That is to say, in some embodiments the predetermined pilot symbol
phase range may cover only a subset of all possible symbol phase
values of an employed digital modulation scheme used for the data
symbols. In embodiments the hypothetical pilot symbol of a
plurality of possible pilot symbols may have at most a
predetermined maximum angular offset from a predetermined axis
through a constellation diagram of the digital modulation scheme.
In embodiments this offset may be less than 45.degree., less than
30.degree., less than 20.degree., less than 10.degree., or
0.degree.. Thereby the predetermined axis may be a bisecting line
of a quadrant of the constellation diagram. In some embodiments the
predetermined pilot symbol phase range may correspond to less than
four (e.g., three or one) possible discrete pilot symbol phase
values.
[0029] In one or more embodiments the phase estimator may further
be operable or configured to perform blind phase estimation prior
to or after estimating the phase of the transmission channel based
on the comparison of the received symbol with the hypothetical
pilot symbol. With such embodiments phase estimation results may be
further improved.
[0030] In one or more embodiments the receiver may further be
operable or configured to extract the transmitted one or more
non-predetermined bits corresponding to a pilot symbol based on a
result of the comparison. That is to say, the receiver may detect
one or more non-predetermined bits from a pilot symbol,
respectively. With such embodiments an additional information
transport from transmitter to receiver via the pilots may take
place.
[0031] Some embodiments comprise digital circuitry installed within
the transmitters/receivers for performing the respective methods.

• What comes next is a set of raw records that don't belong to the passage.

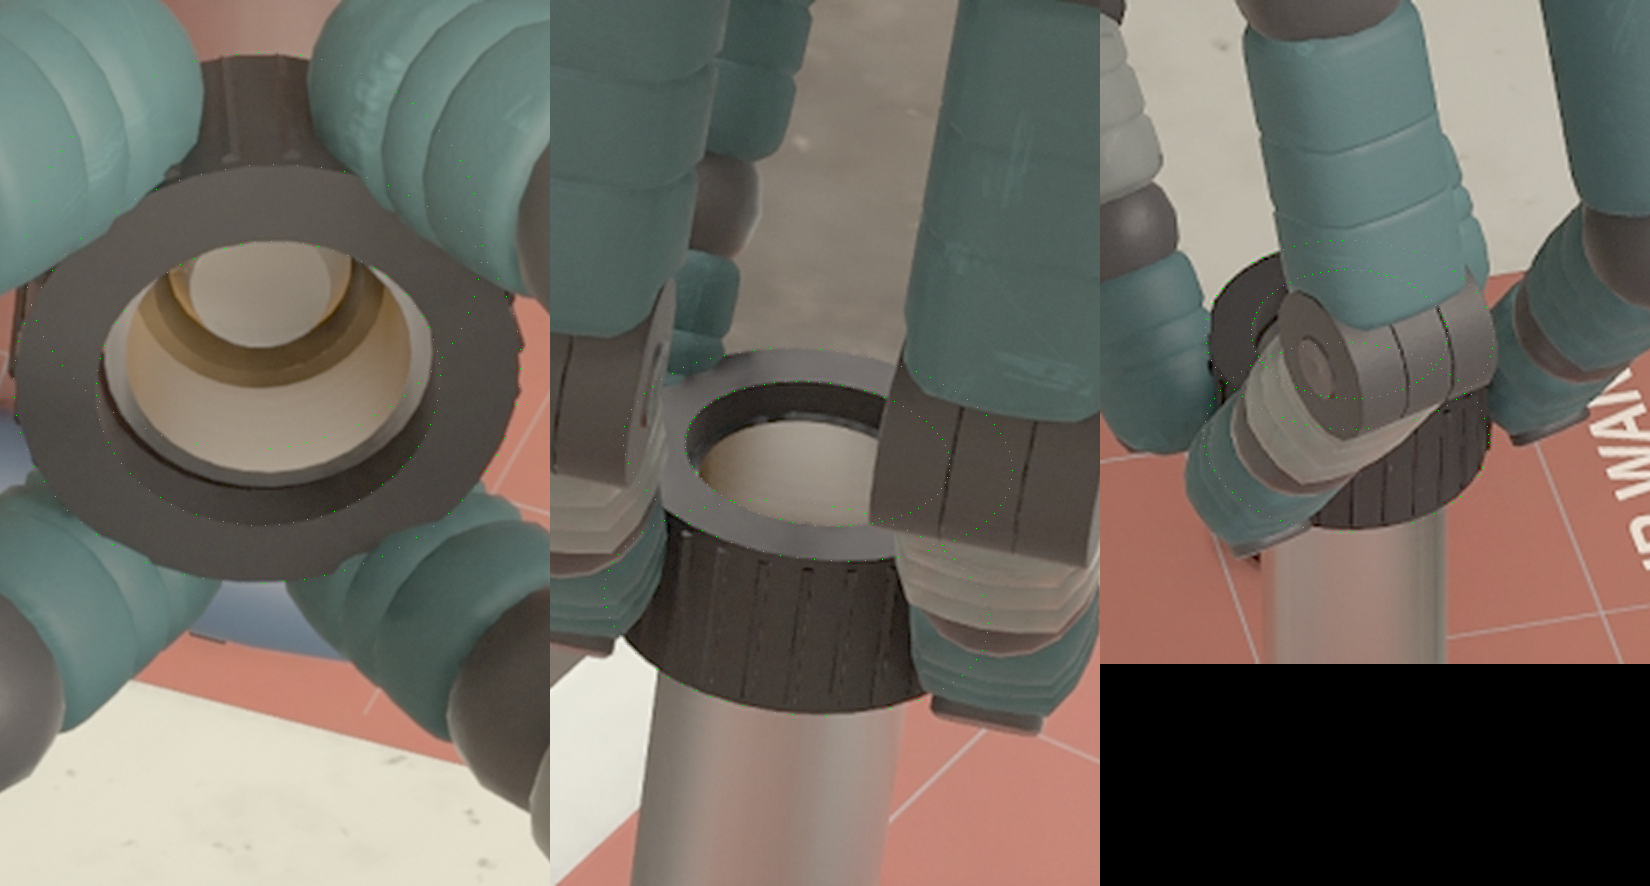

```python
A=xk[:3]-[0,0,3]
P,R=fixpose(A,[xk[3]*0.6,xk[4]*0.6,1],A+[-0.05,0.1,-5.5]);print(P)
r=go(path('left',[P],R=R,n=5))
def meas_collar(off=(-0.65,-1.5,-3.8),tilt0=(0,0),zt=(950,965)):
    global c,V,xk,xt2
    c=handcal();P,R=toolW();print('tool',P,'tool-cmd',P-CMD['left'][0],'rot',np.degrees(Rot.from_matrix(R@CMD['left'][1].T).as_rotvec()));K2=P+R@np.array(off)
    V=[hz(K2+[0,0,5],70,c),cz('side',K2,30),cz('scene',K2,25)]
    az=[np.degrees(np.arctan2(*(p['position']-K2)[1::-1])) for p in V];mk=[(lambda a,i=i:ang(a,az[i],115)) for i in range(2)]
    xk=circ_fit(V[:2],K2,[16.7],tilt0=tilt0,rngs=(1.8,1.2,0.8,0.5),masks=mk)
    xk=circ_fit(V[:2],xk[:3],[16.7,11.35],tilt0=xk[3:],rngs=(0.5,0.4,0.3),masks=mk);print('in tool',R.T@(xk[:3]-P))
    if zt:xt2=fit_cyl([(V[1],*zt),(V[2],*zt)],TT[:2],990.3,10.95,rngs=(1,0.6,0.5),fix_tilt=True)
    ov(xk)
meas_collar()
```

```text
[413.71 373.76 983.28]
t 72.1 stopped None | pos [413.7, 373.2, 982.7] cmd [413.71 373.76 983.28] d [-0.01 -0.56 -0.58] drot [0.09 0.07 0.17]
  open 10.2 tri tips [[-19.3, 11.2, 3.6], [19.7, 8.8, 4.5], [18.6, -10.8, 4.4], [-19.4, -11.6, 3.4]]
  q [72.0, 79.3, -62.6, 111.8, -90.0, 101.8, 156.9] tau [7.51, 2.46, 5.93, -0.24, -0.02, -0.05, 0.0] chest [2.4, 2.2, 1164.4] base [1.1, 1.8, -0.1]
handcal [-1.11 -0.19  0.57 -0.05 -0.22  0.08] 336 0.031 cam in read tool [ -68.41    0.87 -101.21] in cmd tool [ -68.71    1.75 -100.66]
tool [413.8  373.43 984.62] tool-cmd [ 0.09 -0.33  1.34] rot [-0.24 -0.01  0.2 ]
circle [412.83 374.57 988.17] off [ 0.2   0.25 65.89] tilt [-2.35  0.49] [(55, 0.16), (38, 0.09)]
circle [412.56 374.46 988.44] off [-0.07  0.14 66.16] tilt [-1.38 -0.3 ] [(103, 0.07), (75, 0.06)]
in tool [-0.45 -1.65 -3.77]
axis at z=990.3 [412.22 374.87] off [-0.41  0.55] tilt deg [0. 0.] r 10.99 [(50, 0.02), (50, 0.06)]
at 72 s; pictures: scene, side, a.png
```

Such a digital control circuitry, e.g., a digital signal processor
(DSP), a Field-Programmable Gate Array (FPGA), an
Application-Specific Integrated Circuit (ASIC), or a general
purpose processor, needs to be programmed accordingly. Hence, yet
further embodiments also provide a computer program having a
program code for performing embodiments of the method, when the
computer program is executed on a computer or a programmable
hardware device.
[0032] Embodiments may decrease pilot-related overhead, thereby
increasing the gross data rate of the transmission system for a
given data baud rate. Some embodiments may also increase forward
error correction capabilities by embedding the additional FEC
overhead or low-rate tributaries into the pilot symbols, thereby
potentially increasing the reach of optical transmission systems.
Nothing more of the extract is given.